American writer (born 1959)

William Edward Joyce (born December 11, 1957) is an American writer, illustrator, and filmmaker. He has achieved worldwide recognition as an author, artist and pioneer in the digital and animation industry.

He has written and illustrated over 50 children's books and novels which have been translated into over 40 languages.

Joyce began his film career as a concept artist for Toy Story (1995), and has since been active in both animation and live-action. He subsequently landed credits on films including A Bug's Life (1998) and Robots (2005). His book A Day with Wilbur Robinson was adapted into the Disney film Meet the Robinsons (2007), with which he had direct involvement.

Among his many awards, Joyce has won six Emmys, three Annies, and an Academy award, the last being for his short film The Fantastic Flying Books of Mr. Morris Lessmore (2011).

Joyce was named by Newsweek magazine as "one of the 100 people to watch in the new millennium". His feature films, all based on his books, include Epic, Rise of the Guardians, Robots, and Meet the Robinsons. His television series include the animated Rolie Polie Olie, for which he was creator and showrunner.

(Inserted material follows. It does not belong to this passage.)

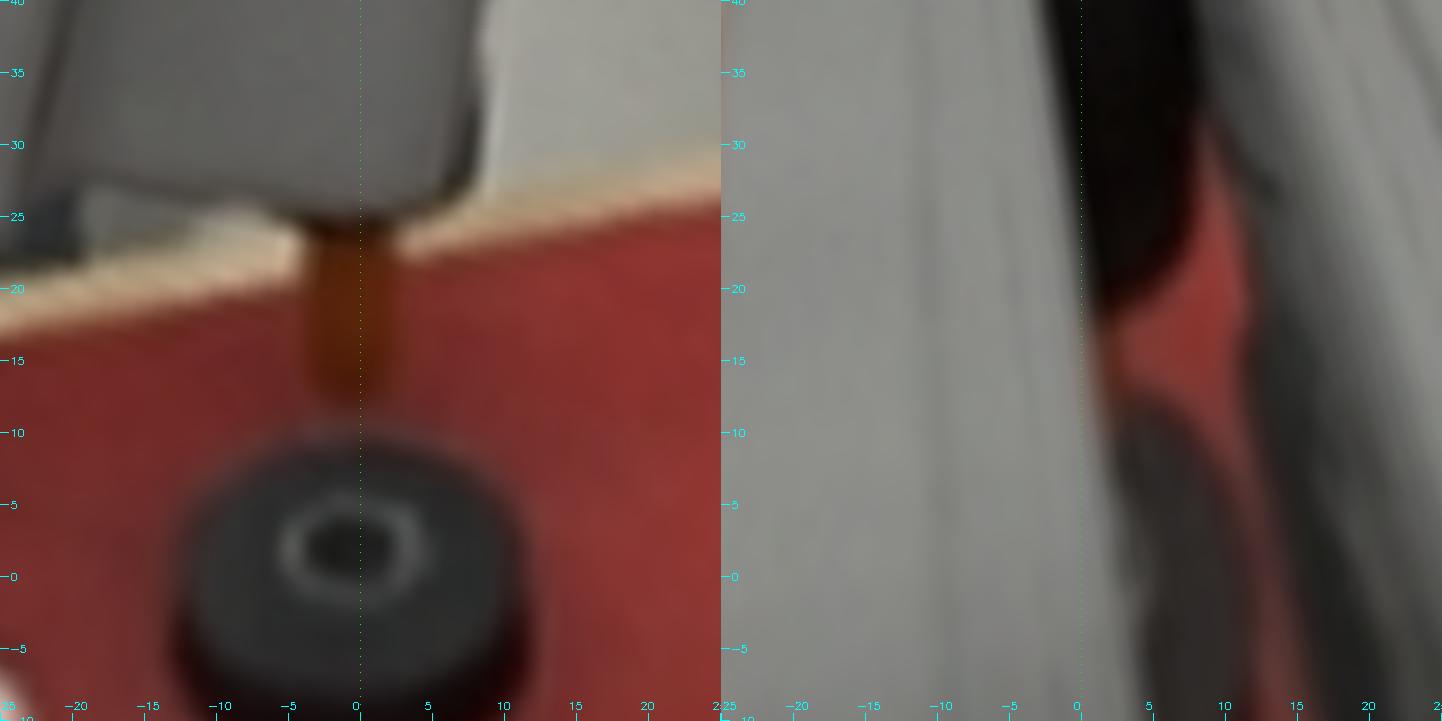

He has also painted numerous covers for the New Yorker Magazine. His company, Howdybot Studios, is focused on Joyce's stories in a variety of mediums and media. Joyce's short film Mr. Spam Gets a New Hat (2022) has won awards at a number of film festivals in the U.S. He is also in pre-production on an animated version of The Great Gatsby. Both projects are in collaboration with DNEG Animation.

In 2022, Joyce's novel Ollie's Odyssey was adapted into a Netflix series titled Lost Ollie.

==Career==
===Children's literature===
Joyce has written and illustrated over 50 children's books including George Shrinks, Santa Calls, Dinosaur Bob and His Adventures with the Family Lazardo, Rolie Polie Olie, The Leaf Men and the Brave Good Bugs, A Day with Wilbur Robinson, The Fantastic Flying Books of Mr. Morris Lessmore, The Guardians of Childhood series, and many others.

Joyce's first book Tammy and the Gigantic Fish by James and Katherine Gray was published by Harper & Row (now HarperCollins) in 1983. After the retirement of his longtime editor Laura Gerringer in 2011, Joyce moved his backlist and all subsequent books to Simon & Schuster, where his editor is Caitlyn Dlouhy.

Since being at Simon & Schuster, Joyce has produced a number of bestselling titles, including The Fantastic Flying Books of Mr. Morris Lessmore which debuted at number 1 on the New York Times bestseller list in July 2012, a position it held for several weeks. Morris Lessmore has been translated into over 40 languages and was named by Time magazine as one of the 100 best children's books of all time. Morris Lessmore is the most expansive and experimental of Joyce's stories. With his company Moonbot Studios, Joyce along with his partners, produced the Lessmore story in a variety of media and mediums simultaneously. A short film was in production (using handmade miniature sets) while the book was being illustrated (along with Joe Bluhm) and an interactive story app was being devised.

The story app of Morris Lessmore received overwhelmingly positive attention and in August 2011 briefly dislodged Angry Birds as the bestselling app in the world. It was voted into the app hall of fame soon after.

===Film and television===
The Canadian children's series Rolie Polie Olie and George Shrinks are both based on Joyce's books. He has received three additional Emmys for other animated projects.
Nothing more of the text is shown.